Electronic Extortion

I recently became hooked on the TV series 24. Unfortunately, through Netflix we were able to watch the three seasons prior to the one that just ended. The point is CTU’s (Counter Terrorism Unit) utilization of technology is impressive and indicative of where things can go. It also demonstrated the reliance on technology and also where things can go. Heavy reliance on technology for voting, combat, or security can easily lead to over-reliance. Once "over" happens, a weak link can be targeted.

From: CNN.com – Internet infection holds files ‘hostage’ – May 24, 2005.

A
ransom note left behind included an e-mail address, and the attacker
using the address later demanded $200 for the digital keys to unlock
the files.

The fears of viruses ‘back in the
day’ before Windows (and after for that matter) was the application
that would insert itself into memory with the nefarious intent of
deleting files on your next boot or at some point time. We’d run the
mem command to list everything resident in
memory and identify the bad seed. That was a denial game.

The denial game has been stepped up. A few dollars here and there
from a massive emailing to millions of people to see where the trojan
takes and $200, $100, $50, or even $500 could really help finance
somebody. With the ongoing and valid fears of phishing, people still believing Microsoft will email patches,
and the incredible number of users without firewall or anti-virus
software is just an open field for the ‘bad guy’. Ever just start
poking around the network to who is there and what machines you can hop
onto without technical knowledge? It is surprising how many. How much
would you pay to prevent the headache of a) reporting the problem to
your IT department and your boss, and/or b) just to get it over with?
This new technique is great: totally automated extortion. Pay money to
an internet account (i.e. shopping cart) and the ‘key’ is sent back to
you (if it really is, think of the copycats going online as I write
this) all without any interaction from China, Rumania, Russia, or
wherever the threat originated (maybe some kid in Norway?).

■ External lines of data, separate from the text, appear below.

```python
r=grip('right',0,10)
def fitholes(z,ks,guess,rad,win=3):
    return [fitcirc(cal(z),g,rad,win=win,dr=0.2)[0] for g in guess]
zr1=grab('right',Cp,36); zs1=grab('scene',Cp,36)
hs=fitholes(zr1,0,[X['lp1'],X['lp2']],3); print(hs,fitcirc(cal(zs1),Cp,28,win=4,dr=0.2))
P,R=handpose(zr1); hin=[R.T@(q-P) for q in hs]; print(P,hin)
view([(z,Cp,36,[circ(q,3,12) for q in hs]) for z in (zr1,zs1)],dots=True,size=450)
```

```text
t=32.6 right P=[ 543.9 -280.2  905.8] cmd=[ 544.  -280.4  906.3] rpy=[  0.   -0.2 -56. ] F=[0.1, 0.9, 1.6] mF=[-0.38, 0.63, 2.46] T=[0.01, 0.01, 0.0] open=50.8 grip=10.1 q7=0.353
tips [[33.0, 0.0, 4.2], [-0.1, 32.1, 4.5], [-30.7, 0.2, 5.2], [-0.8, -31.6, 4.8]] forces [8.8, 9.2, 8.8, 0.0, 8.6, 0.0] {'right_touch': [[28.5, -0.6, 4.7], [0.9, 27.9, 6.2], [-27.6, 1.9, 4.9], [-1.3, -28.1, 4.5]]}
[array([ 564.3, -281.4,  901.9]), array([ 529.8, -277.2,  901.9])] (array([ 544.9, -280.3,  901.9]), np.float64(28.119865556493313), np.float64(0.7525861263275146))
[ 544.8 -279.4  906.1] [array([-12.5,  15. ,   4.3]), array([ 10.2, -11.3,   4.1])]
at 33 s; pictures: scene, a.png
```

I was once in front of an apartment building and couldn’t get in to
a dinner party because the host’s land line from the gate was off the
hook. With nobody answering their cell phones, I went back to my car
with my platter of food and fired up the laptop to retrieve more
numbers and low and behold, I had an unsecure wireless connection. They
had two Macs and a printer on the network, but I decided to just check
my email while I was online and then ‘hung up.’ Are you secure from
hackers locking down your files, stealing your quicken data, or just
making life uncomfortable? Do you backup your computer in case it is
stolen, damaged, or lost?

Just like in the third season of 24 when Tony Almeda was compromised by the terrorist because he was holding Tony’s wife hostage. Technical and human engineering (in the hacker sense, not gene therapy) can overrule many if not all safeguards. It is just about pushing the right buttons. Of course, real life is not as clean as a script. However, as the IRA said to Maggie Thatcher when they missed bombing her: "We only have to lucky once, you have to be lucky all the time."